The Council concluded that current evidence does not show that there are harmful effects caused by the provision of foil; and that previous studies have concluded that the intervention does not encourage the use of illegal drugs. The ACMD found that there are benefits attached to the provision of foil to drug users. It noted that the recommendation of foil as a harm reduction intervention is different from that of other paraphernalia associated with injecting practice, and that the use of foil is designed to move individuals away from injecting practice and its associated risks.

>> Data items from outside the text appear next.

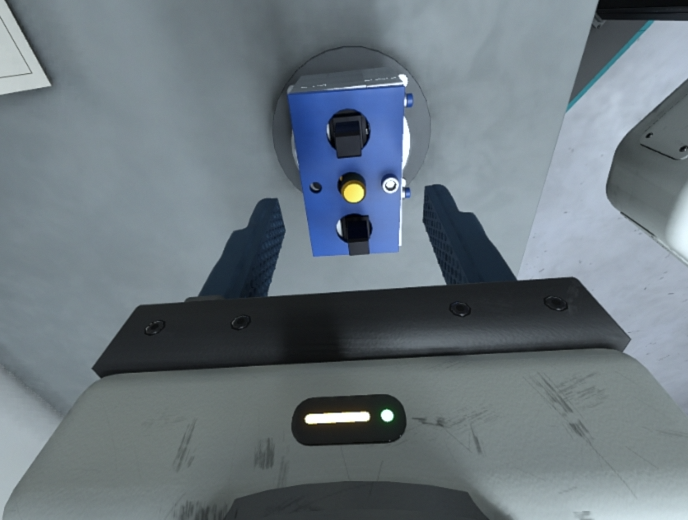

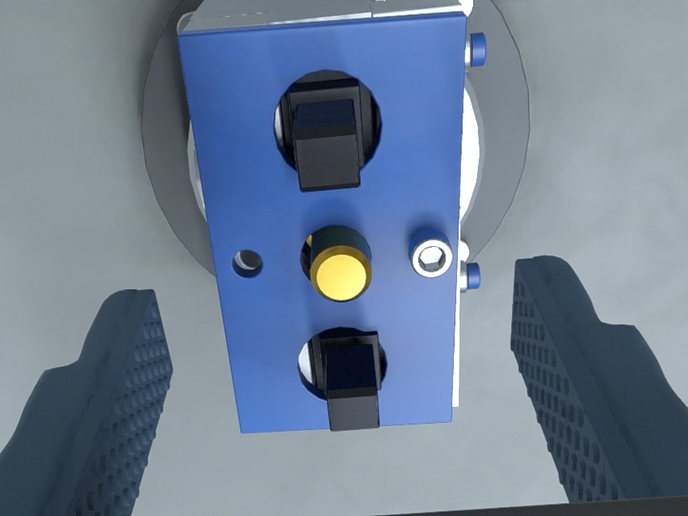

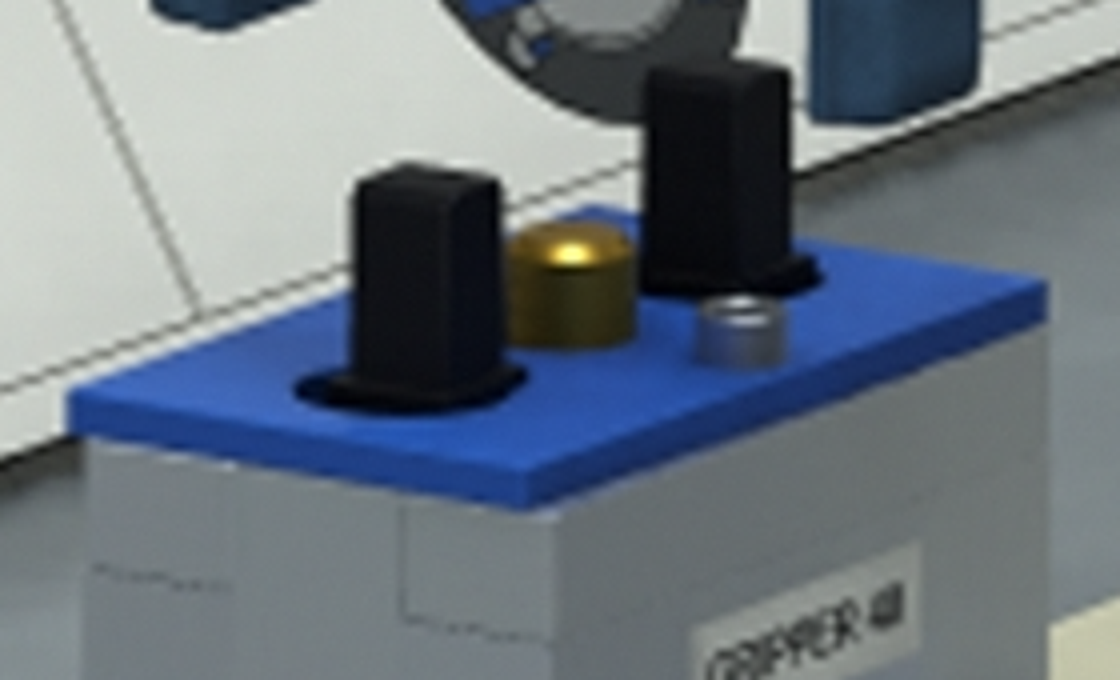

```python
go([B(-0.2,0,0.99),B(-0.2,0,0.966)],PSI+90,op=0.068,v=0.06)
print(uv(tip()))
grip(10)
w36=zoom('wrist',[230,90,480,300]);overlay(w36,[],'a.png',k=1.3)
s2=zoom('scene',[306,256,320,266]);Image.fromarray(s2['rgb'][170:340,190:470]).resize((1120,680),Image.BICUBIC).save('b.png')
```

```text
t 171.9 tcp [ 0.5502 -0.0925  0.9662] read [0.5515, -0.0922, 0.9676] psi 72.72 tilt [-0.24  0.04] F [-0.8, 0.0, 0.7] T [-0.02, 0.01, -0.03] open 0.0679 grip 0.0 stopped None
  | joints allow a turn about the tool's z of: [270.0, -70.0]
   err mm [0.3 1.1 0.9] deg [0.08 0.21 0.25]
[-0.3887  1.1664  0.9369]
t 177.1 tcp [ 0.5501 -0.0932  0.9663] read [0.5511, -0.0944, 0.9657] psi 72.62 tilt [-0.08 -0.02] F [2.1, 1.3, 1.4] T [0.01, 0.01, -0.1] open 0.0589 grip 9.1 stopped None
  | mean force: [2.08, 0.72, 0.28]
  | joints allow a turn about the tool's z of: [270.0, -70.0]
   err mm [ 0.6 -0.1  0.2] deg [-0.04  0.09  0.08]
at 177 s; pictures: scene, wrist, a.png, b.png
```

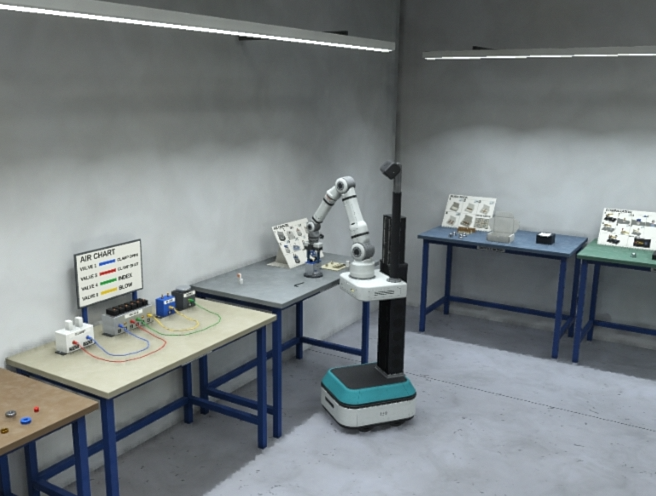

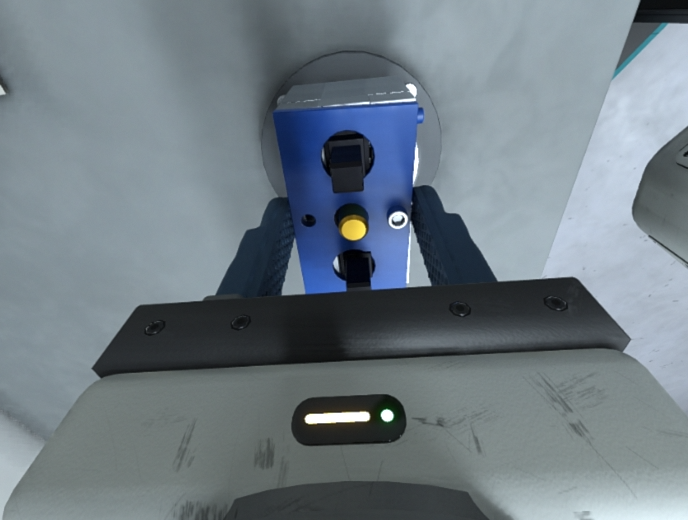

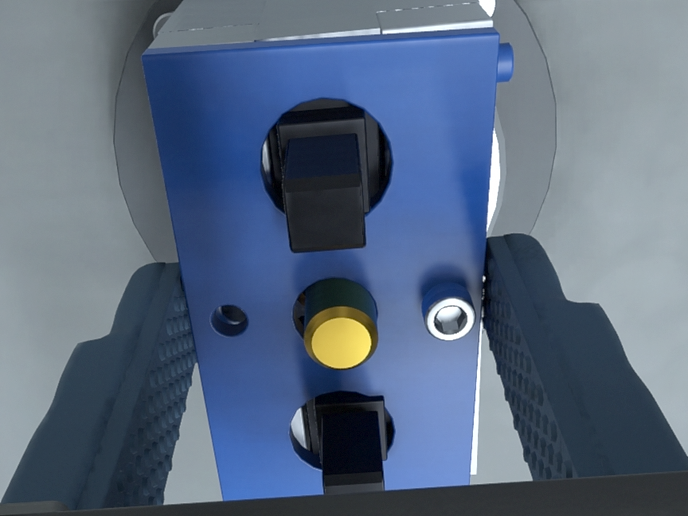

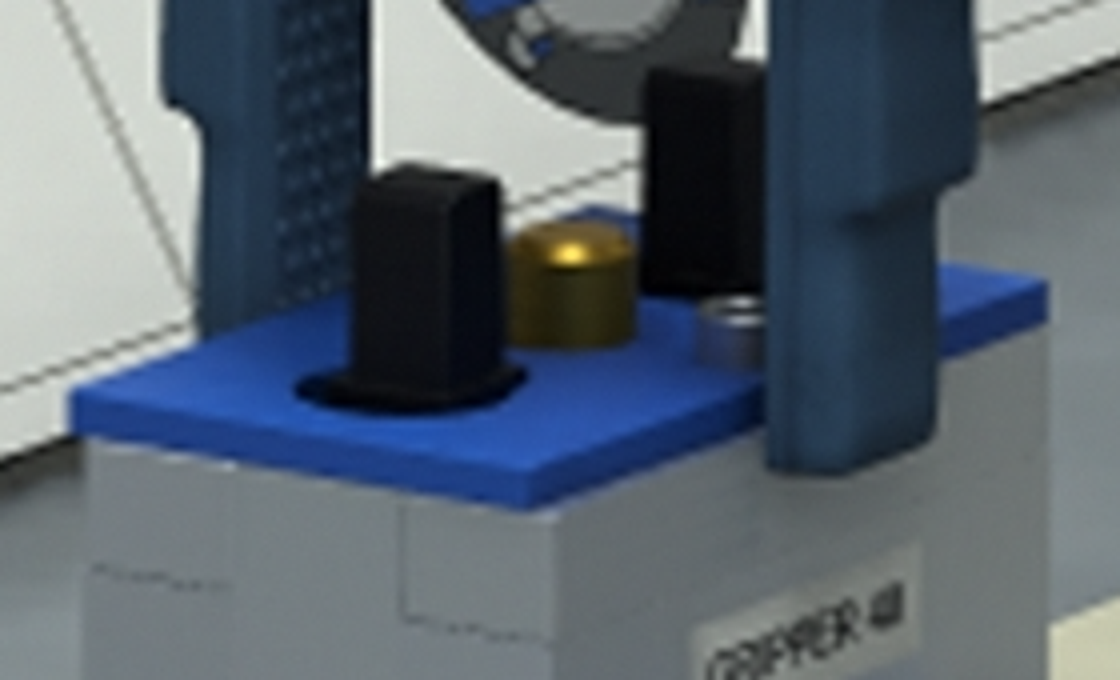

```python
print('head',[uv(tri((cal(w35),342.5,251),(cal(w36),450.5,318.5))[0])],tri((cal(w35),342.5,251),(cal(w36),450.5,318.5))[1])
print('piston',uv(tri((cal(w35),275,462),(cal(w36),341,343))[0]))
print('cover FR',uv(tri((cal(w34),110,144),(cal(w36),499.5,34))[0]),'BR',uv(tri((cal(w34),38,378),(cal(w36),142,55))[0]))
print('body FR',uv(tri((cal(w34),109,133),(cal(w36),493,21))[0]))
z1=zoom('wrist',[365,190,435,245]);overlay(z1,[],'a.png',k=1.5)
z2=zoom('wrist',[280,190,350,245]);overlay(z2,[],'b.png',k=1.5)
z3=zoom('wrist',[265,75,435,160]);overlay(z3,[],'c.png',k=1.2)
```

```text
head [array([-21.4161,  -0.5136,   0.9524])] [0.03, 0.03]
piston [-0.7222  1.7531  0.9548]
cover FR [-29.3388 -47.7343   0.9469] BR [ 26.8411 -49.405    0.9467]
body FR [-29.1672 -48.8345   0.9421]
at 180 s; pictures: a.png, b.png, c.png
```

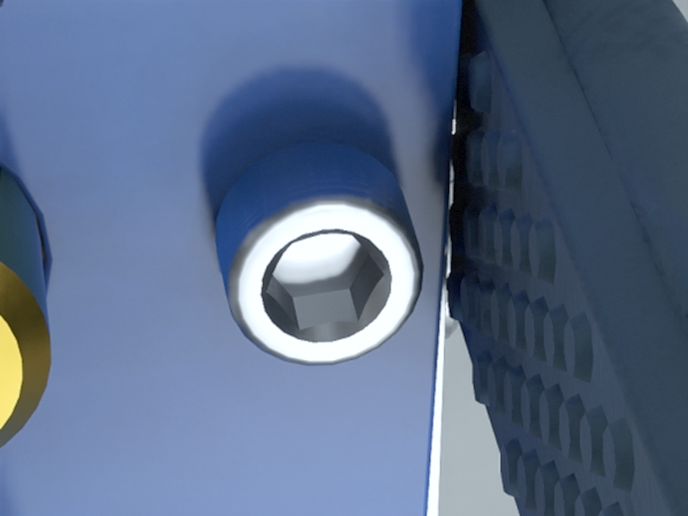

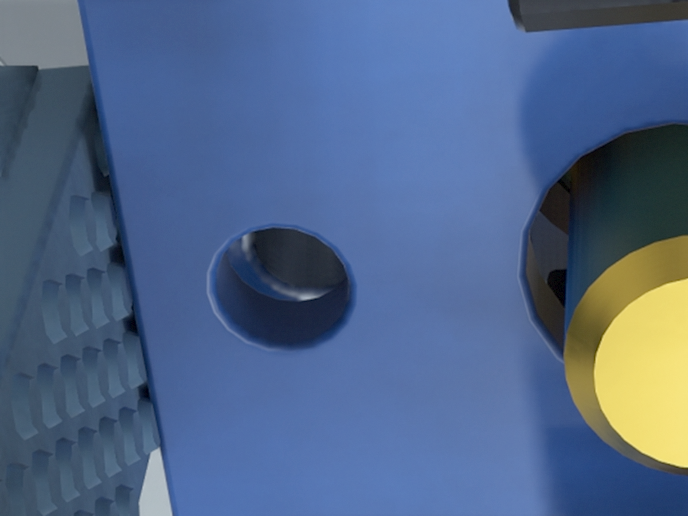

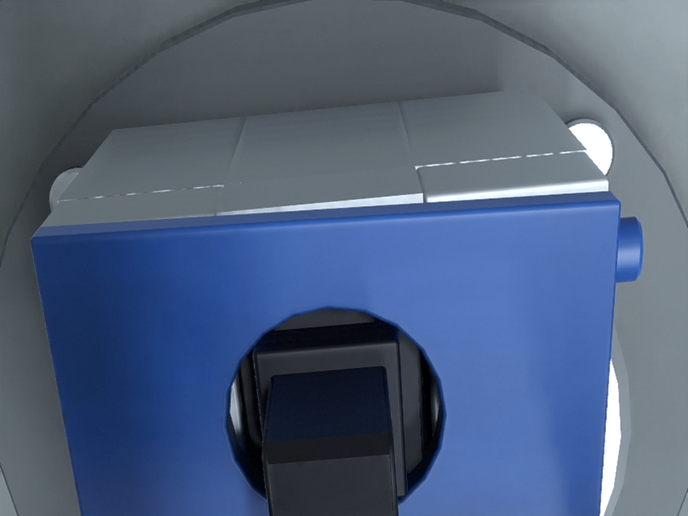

It was found that the benefits could include: potential decrease in blood borne virus transmission, increased contact and engagement with drug service workers, reduced systemic infections, reduced soft tissue and vascular damage, a lower risk of overdose and reduced litter, e.g. needles. The findings of the report and recommendations were communicated to the Home Secretary, and the Minister of Health.
We wholeheartedly endorse the findings of the ACMD on the provision of foil as a useful harm reduction intervention. It is safe, simple and should be made readily available to drug users to empower them to exercise the choice to consider safer options in route of administration. Although smoking drugs off foil is not without risk it is so much safer than injecting particularly in relationship to HCV transmission. In ACMD's 2009 report The primary prevention of hepatitis C among injecting drug users they estimated that: "There are 120,000 to 300,000 (mid estimate 190,000) people that have been infected with HCV in England and Wales, and about 50,000 in Scotland. 85% became infected through injecting drug use." This report concluded that "ultimately we need to stop injecting to reduce the risk of HCV". We look forward to the response of the Government accepting the use of foil as a basic, yet far-reaching, harm reduction intervention.
Rebecca Daddow and Steve Broome, Royal Society for the encouragement of Arts (RSA). For full report visit the RSA website.
The RSA this month launched a comprehensive report of a major project which commenced with their 2007 investigation into Drugs Policy (Drugs - Facing Facts). Using a "bottom-up" approach, the RSA in partnership with West Sussex Drug and Alcohol Action Team, undertook research with over 200 former and current drug and alcohol users to formulate ideals of what users sought from treatment and concluded that services are too centralised, standardised and still too stigmatised to help the majority of problematic users.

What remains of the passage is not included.